2005年,視神経脊髄炎(NMO)の自己抗体が,水分子のアクアポリン4(AQP4)に対する特異抗体であることが明らかにされ,アジア人特有の多発性硬化症の視神経脊髄炎型の多くが抗AQP4抗体陽性となり,NMOであることが判明した。さらに,抗AQP4抗体陽性例に,視神経炎以外に3椎体未満の脊髄炎,最後野延髄病変,脳室上衣病変などの障害例が多くみられ,15年の国際診断基準にて,抗AQP4抗体陰性でも他の主要病変を認めれば診断可能な,視神経脊髄炎関連疾患(NMO SD)という疾患概念が提唱された。抗AQP4抗体発見から10年間で視神経炎の分類が大きく変わった。

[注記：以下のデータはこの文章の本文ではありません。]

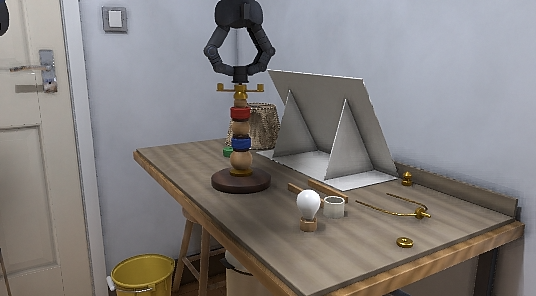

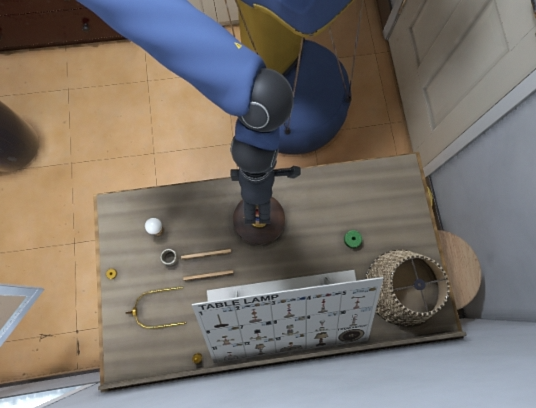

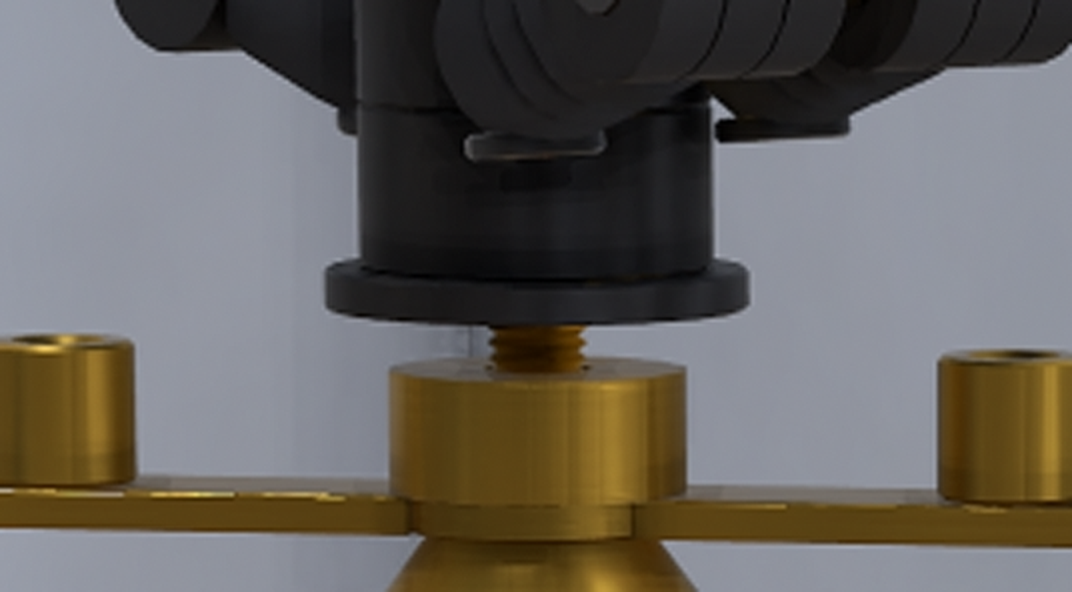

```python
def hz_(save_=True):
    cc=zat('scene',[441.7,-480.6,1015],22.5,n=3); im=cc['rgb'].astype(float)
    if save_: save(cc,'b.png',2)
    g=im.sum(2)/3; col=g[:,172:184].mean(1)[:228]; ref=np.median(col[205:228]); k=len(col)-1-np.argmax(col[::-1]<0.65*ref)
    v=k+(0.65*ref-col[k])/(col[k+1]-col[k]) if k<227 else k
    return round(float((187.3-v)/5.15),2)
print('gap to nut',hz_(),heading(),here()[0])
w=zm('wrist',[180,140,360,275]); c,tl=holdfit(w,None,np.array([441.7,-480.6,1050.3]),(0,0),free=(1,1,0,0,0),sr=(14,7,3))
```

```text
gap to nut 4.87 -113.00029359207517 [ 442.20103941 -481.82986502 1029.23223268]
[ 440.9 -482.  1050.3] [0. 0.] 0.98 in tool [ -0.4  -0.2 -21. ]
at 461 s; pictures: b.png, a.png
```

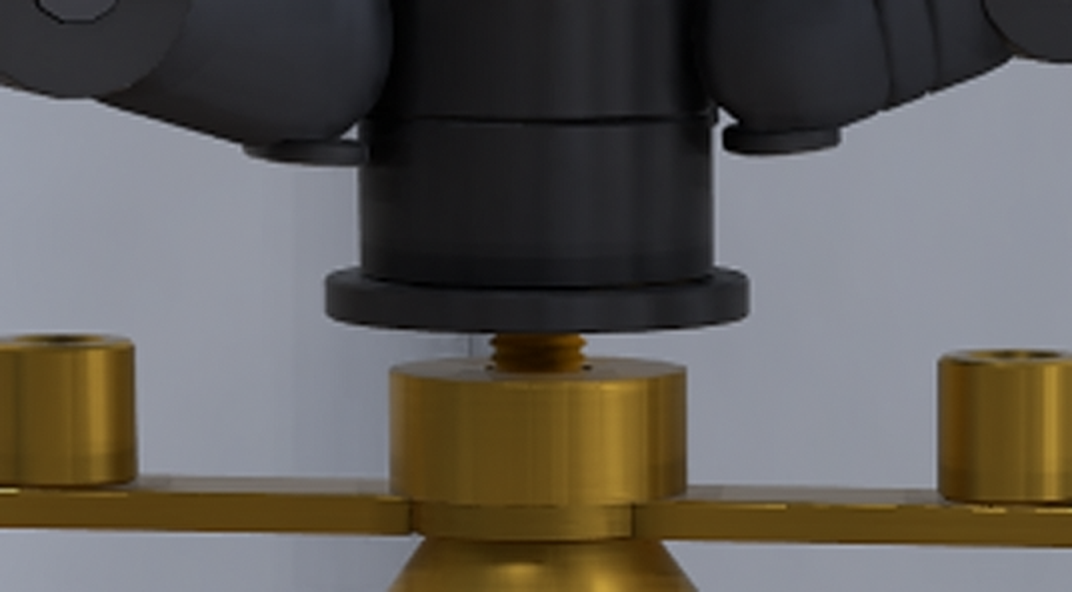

NMOSDの急性増悪期は,メチルプレドニゾロン(mPSL)点滴療法が第一選択だが,mPSLの反応性は約50~70%である。近年,ステロイド抵抗性NMOSDに対する単純血漿交換(PE)の有効性が報告されている。Bonnanらは,PE導入前後の神経症状評価尺度(EDSS)スコアの変化量と導入時期を検討した結果,早期導入が神経障害の回復率を上昇させたことを報告した1)。Moriらは,ステロイド抵抗性NMOSDの視神経炎に対して,PE導入後早期に視機能回復が高頻度にみられた2)と報告している。今後,さらなる検討が期待される。

【文献】

1) Bonnan M, et al:J Neurol Neurosurg Psychiatry. 2018;89(4):346-51.

2) Mori S, et al:Jpn J Ophthalmol. 2018;62(4): 525-30.